Deconvolution Program

History
05/08/2004: Replaced images with better ones.
05/05/2004: Created the page.


INDEX





Introduction

As I'm studying about astronomy, it is very usual for me to process observational data with deconvolution program. The deconvolution, as some people may know, is a method to restore the image which is blurred by a bad optical system or vibrations of cameras. It is not possible to retrieve original images perfectly, usually, because of noise, however, it is possible, to some extent, to improve images carefully selecting point spread functions (PSF), the blurring patterns.

The most common algorithm in astronomy is so called Richardson-Lucy algorithm. You can easily find literatures on Internet if you want to study about it. I use the algorithm for my study and the program releasing in this page is the one. Although the astronomical data are, in the most cases, mono-chromatic it is very easy to extend the algorithm to deal with ordinary color images.
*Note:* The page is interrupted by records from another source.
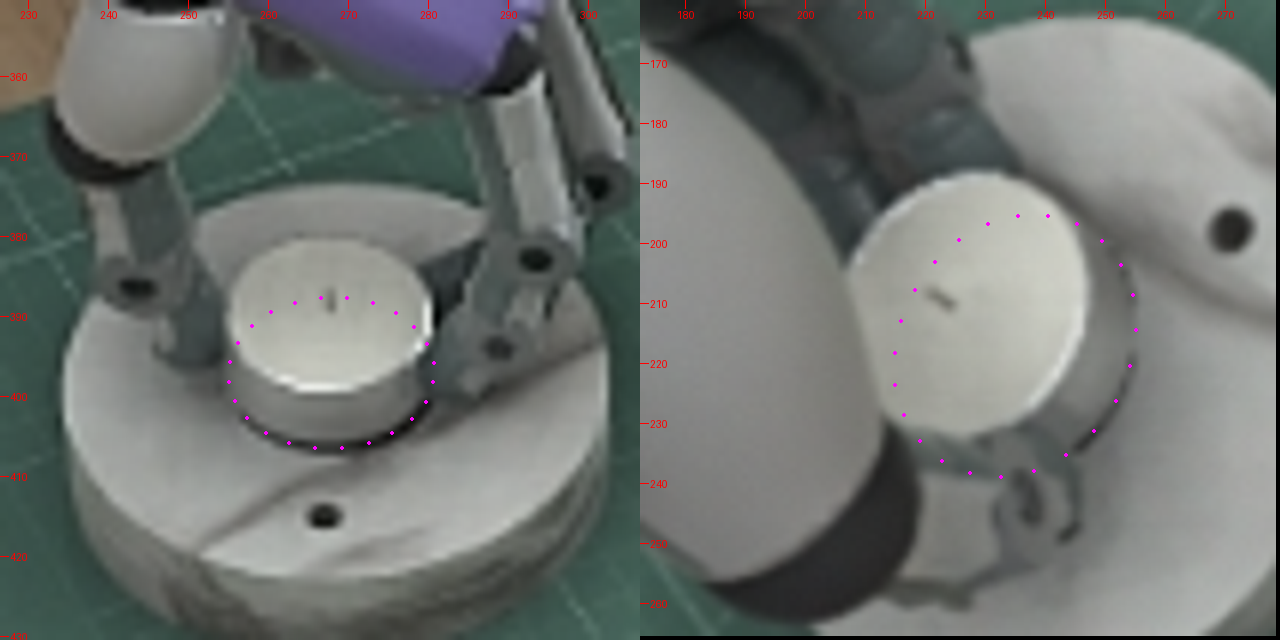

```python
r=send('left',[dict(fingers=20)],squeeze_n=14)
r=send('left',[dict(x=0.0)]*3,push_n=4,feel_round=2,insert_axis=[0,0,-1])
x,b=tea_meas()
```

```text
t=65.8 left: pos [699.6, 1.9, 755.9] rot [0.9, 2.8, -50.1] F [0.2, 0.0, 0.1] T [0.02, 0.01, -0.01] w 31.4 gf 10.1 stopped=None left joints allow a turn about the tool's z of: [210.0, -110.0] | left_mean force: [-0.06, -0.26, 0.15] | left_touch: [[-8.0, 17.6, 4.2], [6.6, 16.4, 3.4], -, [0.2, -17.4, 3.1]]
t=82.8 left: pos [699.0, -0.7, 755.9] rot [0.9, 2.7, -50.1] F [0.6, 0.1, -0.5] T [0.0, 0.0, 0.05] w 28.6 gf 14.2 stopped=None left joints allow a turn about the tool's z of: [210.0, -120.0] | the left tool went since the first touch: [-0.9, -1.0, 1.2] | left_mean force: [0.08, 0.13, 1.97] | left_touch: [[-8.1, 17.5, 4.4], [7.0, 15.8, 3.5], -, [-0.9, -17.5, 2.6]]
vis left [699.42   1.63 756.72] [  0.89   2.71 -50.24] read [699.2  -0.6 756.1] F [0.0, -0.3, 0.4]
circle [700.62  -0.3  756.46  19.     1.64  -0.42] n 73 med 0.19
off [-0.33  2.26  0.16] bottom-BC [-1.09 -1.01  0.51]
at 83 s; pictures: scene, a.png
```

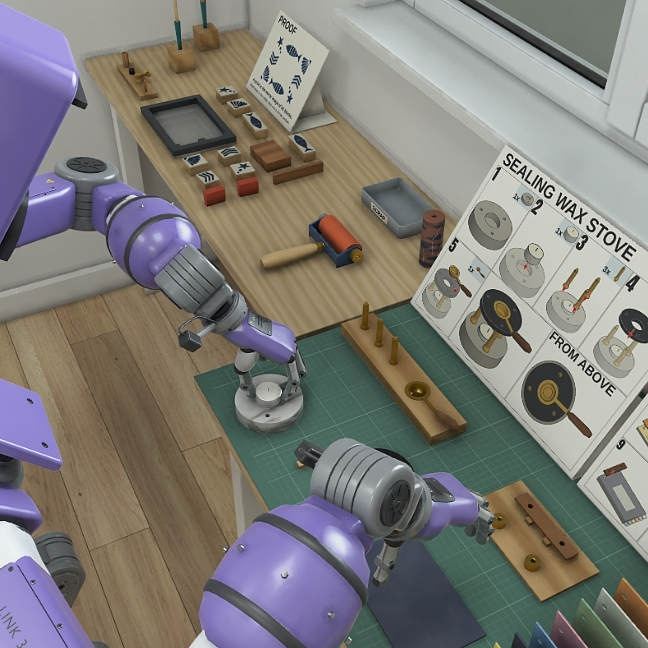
All copyrights of the program is abandoned because the algorithm is not mine and making such this program is not difficult if you know about the algorithm. Using the program is free in any forms and any methods. I am very appreciated if you write me before you use it.

HIROYUKI TOYOZUMI





How to use

Using the program is quite simple. Only you have to do is just specify (1) iteration times, (2)kernel BMP image file name, (3) source BMP image file name and (4) output BMP image name. There are a couple of options to control the behavior of the program. Just start the program with "-?" then you can have help message.

The most important thing to restore images successfully is to select PSFs carefully. It is sometimes easy, but, usually, it is not easy.





Download of the Program

To download, .... click!!





Examples of Image Data

Here I give some examples to show how the program works.





The first example is a typical one: a night view. Usually, night view images are easily blurred because of the long exposure time. The important point of successful restoration is to find out good PSF. In case of night views you can select an isolated point light. The blurring pattern of the point source is the one you need.

The left is a picture of Opera House (Sydney) and the right is the result after 10 times iteration.

Original Deconvoluted

The original is not very bad (because I reduced the size). However the deconvoluted one is much sharper... also the noise is emphasized, though.

The PSF image I selected is a point source, which is 7x9 pixels in the image:





The next example is also a night view, but very bad one because I moved camera during the exposure. Even thought, finding the PSF is rather easy since there are many light sources.

The left is a picture of The Rocks (Sydney) and the right is the result after 10 times iteration.

Original Deconvoluted

10 times of iteration makes deconvolution effect very strong and, usually, emphasizes noise very much. As you can see, the result image is still not good. But, if you carefully check the result, you find that some of the part are retrieved well. Since the PSF image is a bit large and the deconvolution is strong, we see a side effect: the horizontal lines at around the edge of the image.

The PSF image I selected is a point source, which is 11x19 pixels in the image:





The last one is a picture taken by an WebCam. Since the webcam I have used was a CMOS camera, the quality is very bad. Even I fixed the camera position, pictures were blurred and satulated at brighter regions.

The left is a picture of the room where I work every day and the right is the result after 5 times iteration.

Original Deconvoluted

I have compared the deconvoluted images processed with a variety of iteration times and I have found that even one iteration makes the picture better.

The PSF image I selected is the artificial one I made myself:

There are a couple of point like glitter in the image and I have tried to deconvolute with some of them. But, they did not work for some reason. So, I made the PSF myself.